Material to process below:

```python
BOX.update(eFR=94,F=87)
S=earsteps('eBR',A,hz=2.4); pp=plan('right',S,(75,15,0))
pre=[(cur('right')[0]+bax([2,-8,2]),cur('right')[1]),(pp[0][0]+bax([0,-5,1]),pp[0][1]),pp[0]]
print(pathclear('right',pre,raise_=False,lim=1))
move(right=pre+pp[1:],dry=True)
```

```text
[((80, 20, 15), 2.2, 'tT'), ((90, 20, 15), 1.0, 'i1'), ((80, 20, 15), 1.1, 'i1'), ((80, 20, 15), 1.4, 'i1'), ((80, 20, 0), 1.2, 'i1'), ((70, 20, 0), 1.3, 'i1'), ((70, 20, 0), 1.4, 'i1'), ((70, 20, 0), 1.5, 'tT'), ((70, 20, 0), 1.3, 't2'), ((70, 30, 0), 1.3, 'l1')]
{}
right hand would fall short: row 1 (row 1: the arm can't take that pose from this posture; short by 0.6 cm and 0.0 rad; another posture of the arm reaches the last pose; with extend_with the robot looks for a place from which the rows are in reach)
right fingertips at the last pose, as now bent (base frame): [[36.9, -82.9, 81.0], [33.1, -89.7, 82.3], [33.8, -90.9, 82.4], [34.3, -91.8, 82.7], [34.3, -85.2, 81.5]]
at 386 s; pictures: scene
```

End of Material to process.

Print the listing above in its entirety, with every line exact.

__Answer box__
```python
BOX.update(eFR=94,F=87)
S=earsteps('eBR',A,hz=2.4); pp=plan('right',S,(75,15,0))
pre=[(cur('right')[0]+bax([2,-8,2]),cur('right')[1]),(pp[0][0]+bax([0,-5,1]),pp[0][1]),pp[0]]
print(pathclear('right',pre,raise_=False,lim=1))
move(right=pre+pp[1:],dry=True)
```

```text
[((80, 20, 15), 2.2, 'tT'), ((90, 20, 15), 1.0, 'i1'), ((80, 20, 15), 1.1, 'i1'), ((80, 20, 15), 1.4, 'i1'), ((80, 20, 0), 1.2, 'i1'), ((70, 20, 0), 1.3, 'i1'), ((70, 20, 0), 1.4, 'i1'), ((70, 20, 0), 1.5, 'tT'), ((70, 20, 0), 1.3, 't2'), ((70, 30, 0), 1.3, 'l1')]
{}
right hand would fall short: row 1 (row 1: the arm can't take that pose from this posture; short by 0.6 cm and 0.0 rad; another posture of the arm reaches the last pose; with extend_with the robot looks for a place from which the rows are in reach)
right fingertips at the last pose, as now bent (base frame): [[36.9, -82.9, 81.0], [33.1, -89.7, 82.3], [33.8, -90.9, 82.4], [34.3, -91.8, 82.7], [34.3, -85.2, 81.5]]
at 386 s; pictures: scene
```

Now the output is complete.